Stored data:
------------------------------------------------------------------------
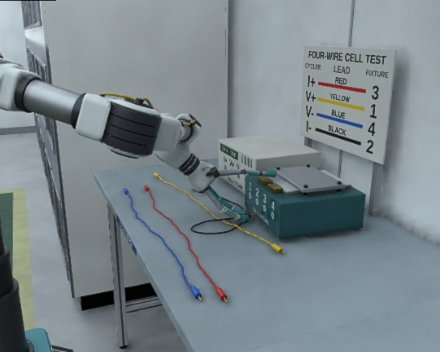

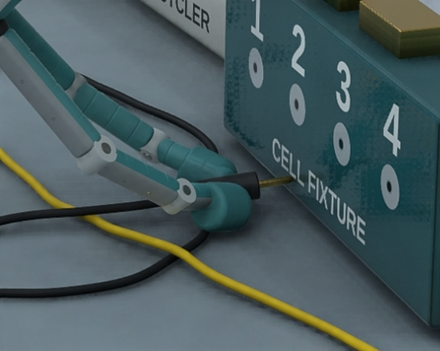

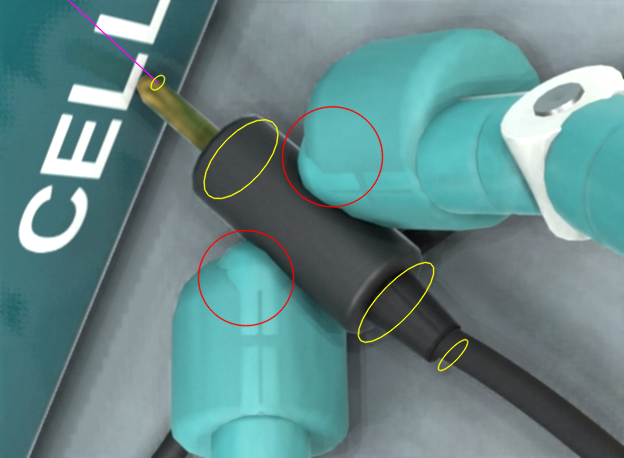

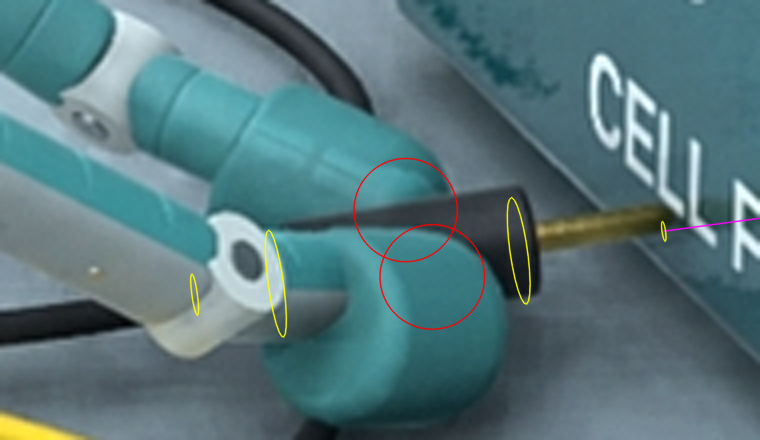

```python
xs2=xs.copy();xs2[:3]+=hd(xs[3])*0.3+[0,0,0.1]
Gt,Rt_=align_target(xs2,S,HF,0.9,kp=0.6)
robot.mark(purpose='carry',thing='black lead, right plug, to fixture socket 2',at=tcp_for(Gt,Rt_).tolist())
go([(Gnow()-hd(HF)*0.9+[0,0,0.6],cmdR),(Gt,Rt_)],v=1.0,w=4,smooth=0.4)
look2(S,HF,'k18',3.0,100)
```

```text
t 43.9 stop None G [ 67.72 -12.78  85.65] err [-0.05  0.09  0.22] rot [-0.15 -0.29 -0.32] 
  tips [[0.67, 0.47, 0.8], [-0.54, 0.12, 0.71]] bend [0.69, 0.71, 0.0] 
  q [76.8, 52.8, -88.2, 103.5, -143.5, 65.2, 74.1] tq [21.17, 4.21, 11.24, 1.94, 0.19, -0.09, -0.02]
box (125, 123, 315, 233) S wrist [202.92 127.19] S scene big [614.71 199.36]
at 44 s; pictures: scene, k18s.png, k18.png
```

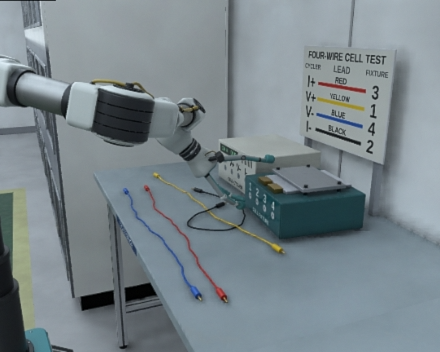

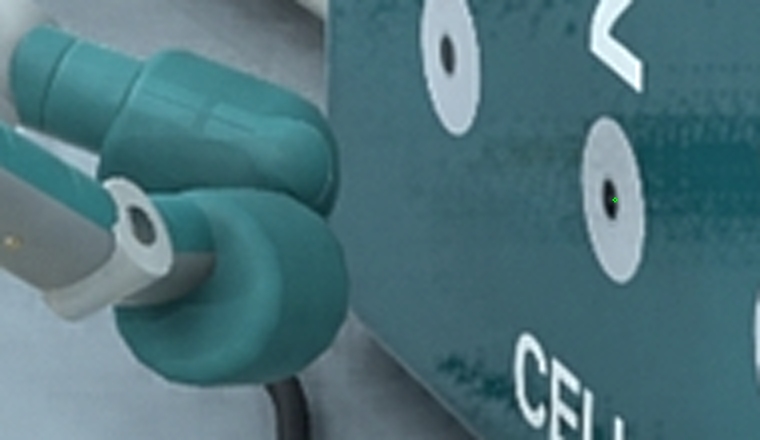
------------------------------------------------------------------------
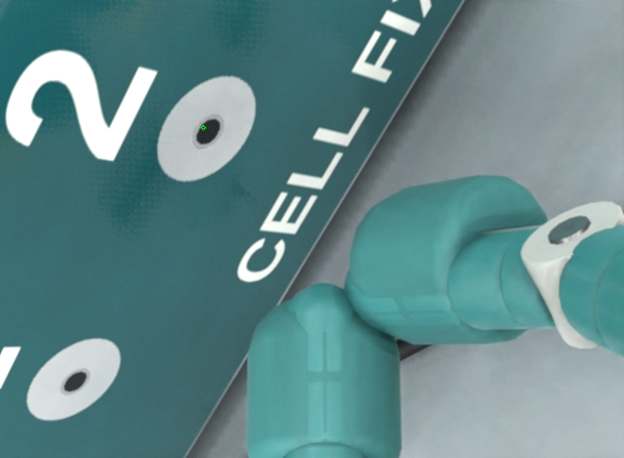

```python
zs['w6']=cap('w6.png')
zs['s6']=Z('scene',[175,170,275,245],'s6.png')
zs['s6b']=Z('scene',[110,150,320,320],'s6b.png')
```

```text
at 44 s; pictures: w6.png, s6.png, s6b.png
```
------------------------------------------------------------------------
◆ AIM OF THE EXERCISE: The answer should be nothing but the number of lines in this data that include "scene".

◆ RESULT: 4